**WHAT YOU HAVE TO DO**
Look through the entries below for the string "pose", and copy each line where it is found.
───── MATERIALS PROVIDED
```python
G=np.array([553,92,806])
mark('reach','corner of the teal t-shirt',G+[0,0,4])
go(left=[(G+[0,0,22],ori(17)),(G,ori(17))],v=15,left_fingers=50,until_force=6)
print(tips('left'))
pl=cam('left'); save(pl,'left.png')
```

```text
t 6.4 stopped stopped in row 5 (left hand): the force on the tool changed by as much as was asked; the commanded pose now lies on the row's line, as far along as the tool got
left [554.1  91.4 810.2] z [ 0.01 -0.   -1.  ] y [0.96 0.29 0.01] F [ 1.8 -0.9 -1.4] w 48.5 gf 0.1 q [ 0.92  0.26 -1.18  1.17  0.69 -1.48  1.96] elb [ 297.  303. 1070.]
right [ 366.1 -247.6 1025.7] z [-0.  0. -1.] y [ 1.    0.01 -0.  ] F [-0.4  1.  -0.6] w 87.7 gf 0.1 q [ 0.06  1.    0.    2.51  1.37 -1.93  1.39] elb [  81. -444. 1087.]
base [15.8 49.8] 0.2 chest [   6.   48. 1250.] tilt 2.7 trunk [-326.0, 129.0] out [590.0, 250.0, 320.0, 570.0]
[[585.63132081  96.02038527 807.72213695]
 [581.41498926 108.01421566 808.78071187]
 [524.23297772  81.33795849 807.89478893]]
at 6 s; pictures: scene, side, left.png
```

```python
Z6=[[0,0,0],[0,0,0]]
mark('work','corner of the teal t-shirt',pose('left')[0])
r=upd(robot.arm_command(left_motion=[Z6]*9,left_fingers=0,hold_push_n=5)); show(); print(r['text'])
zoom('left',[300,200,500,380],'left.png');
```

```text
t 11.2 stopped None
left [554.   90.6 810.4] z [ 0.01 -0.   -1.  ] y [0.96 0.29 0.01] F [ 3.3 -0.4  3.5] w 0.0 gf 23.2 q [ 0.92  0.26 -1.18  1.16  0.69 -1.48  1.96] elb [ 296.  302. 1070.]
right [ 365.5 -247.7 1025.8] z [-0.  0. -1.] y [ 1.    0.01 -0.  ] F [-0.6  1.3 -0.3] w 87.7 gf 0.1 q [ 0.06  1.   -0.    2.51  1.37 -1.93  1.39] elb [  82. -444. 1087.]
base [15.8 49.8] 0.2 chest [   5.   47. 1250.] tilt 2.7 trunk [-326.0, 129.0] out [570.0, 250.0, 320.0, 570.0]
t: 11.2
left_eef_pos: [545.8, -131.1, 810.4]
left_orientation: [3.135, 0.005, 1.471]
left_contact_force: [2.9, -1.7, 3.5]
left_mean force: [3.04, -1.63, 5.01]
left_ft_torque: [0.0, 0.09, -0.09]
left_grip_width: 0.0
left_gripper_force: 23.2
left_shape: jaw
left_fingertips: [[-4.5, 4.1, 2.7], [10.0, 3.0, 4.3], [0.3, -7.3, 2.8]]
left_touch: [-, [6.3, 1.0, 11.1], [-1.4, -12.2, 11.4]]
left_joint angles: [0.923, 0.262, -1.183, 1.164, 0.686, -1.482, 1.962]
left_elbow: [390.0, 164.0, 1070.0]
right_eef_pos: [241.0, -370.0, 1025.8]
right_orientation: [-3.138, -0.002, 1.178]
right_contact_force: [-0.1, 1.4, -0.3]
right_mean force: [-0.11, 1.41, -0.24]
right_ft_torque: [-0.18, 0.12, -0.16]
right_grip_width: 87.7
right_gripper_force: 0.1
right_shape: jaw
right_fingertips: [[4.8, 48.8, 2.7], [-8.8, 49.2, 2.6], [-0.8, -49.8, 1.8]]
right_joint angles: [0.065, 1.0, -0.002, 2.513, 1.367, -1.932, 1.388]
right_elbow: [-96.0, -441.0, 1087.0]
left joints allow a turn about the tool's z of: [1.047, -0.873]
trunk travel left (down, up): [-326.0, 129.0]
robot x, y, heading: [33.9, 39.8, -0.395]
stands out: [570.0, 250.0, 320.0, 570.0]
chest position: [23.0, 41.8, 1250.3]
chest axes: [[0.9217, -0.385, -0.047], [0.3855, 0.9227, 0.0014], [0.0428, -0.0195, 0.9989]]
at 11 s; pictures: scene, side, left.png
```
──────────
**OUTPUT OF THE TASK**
t 6.4 stopped stopped in row 5 (left hand): the force on the tool changed by as much as was asked; the commanded pose now lies on the row's line, as far along as the tool got
mark('work','corner of the teal t-shirt',pose('left')[0])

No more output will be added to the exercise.